When I was a kid, candy was the currency. Like cigarettes in prison, you could never have enough. On Halloween, one of the greatest kid holidays ever invented, second only to Christmas, we would trick or treat for two nights, filling up pillow cases with chocolate bars, Sweet Tarts, Milk Duds and Dots. Sometimes we would receive an apple or an orange from a well-meaning old lady. We would yank them out of our bags and shout ” Screw this!” and hurl them down the dark street as we ran wild in our sugar crazed madness. My favorite though, were Pixy Stix. Pure, flavored sugar in a festive, striped straw. I never shared them. One summer, I was doing a two week stretch at CYO Camp. That’s Catholic Youth Organization camp for those of you who never went. During those weeks your candy stash was your very lifeline. One of my barrack mates, a very annoying kid with a couple of teeth missing, had run out of money and candy prematurely and was bumming off of everyone else. I decided to fix his wagon but good. I opened up the bottom of one of my Pixy Stix and ate half of the yummy goodness inside. Then I took some sand I got from the shore of Lake Winniwhatever and poured it in the straw, closed it and turned it right side up. “Here” I said as I handed it to him. “Don’t ask me again”. He never did.

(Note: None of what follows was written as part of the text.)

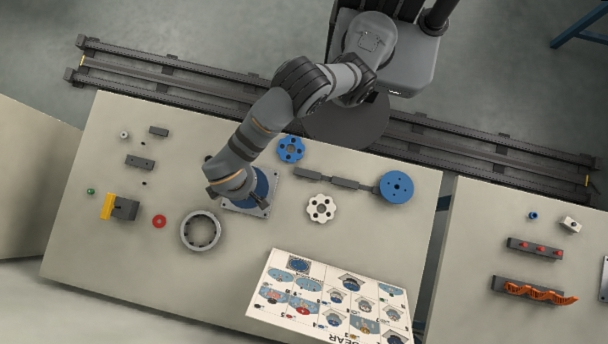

Believe it or not, Sacred Heart actually had a flag football team. We would play against all the big public schools in the area with names from dead presidents like Adams, McKinley and Lincoln. We got our asses kicked regularly. We were called the Vikings. The Sacred Heart Vikings, go figure. Our helmets were white with a an image of a little red Viking dude on the side. Later on, I read about the real Vikings and some of the kinds of things they did. Maybe if we could have played our games against villagers we might have won more too.

When I was in the Third grade my teacher was named Miss Summers. One Friday afternoon, we had just returned to class from the lunch room. Miss Summers was about to start History when someone opened the door and motioned her to join them in the hall. She was out there for some time as we sat quietly. When she returned she had a strange, almost sad expression. She announced that there would be an early release today and the buses were on their way. All of my classmates were excited. We were getting out early on a Friday. But I just kept looking at my teacher’s face.

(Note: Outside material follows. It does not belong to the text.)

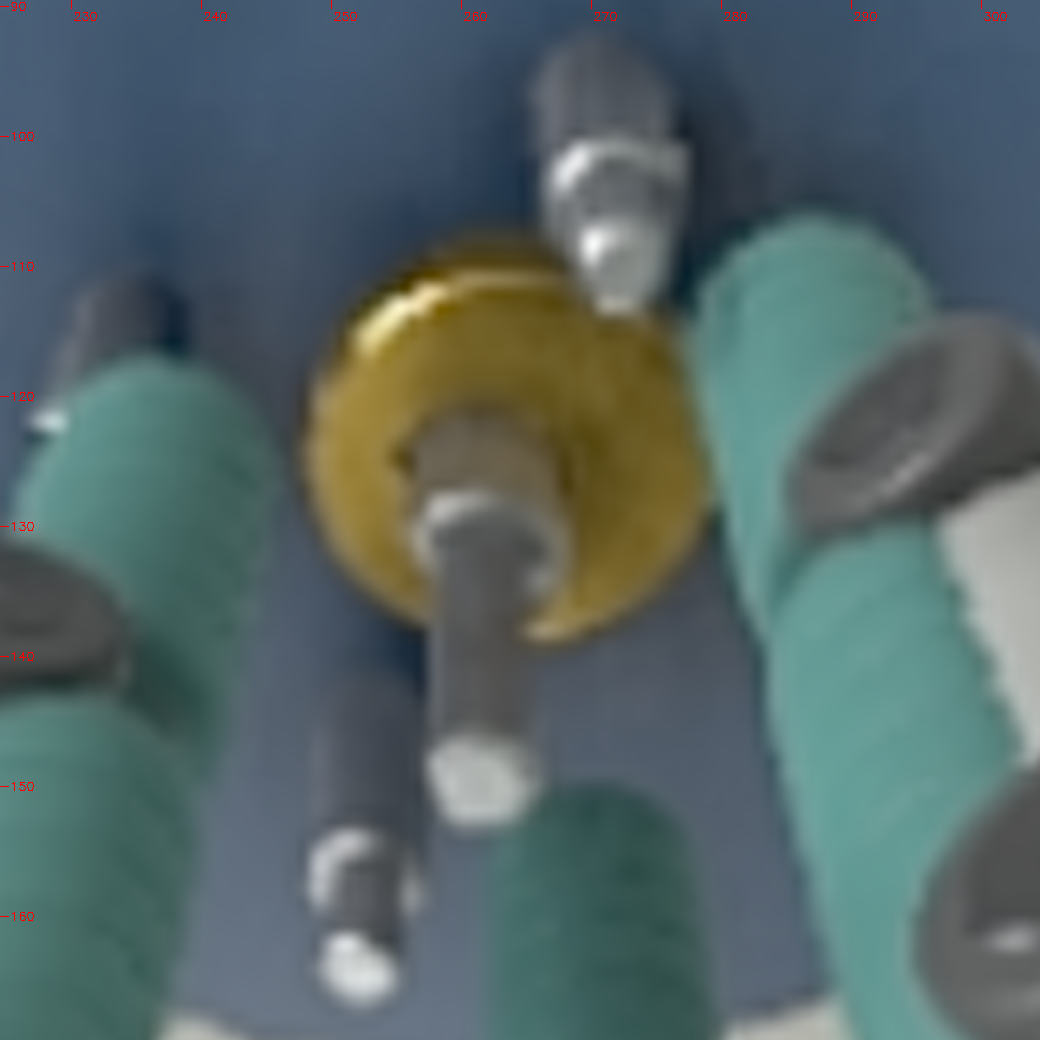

When I arrived home the house was quiet. I walked slowly, until I found my mother, alone in the living room. She was just standing there, her back to me, looking out the picture window at the road. When she felt my presence, she turned around. I could see that she had been crying. That day was the first time I had ever seen my mom cry. It was Friday, November 22nd, 1963.

Somebody once said that ninety percent of Life is just showing up. A long parade of unremarkable, pleasant days that all seem to blend into one. I learned that particular day, that the other ten percent are the days you never forget.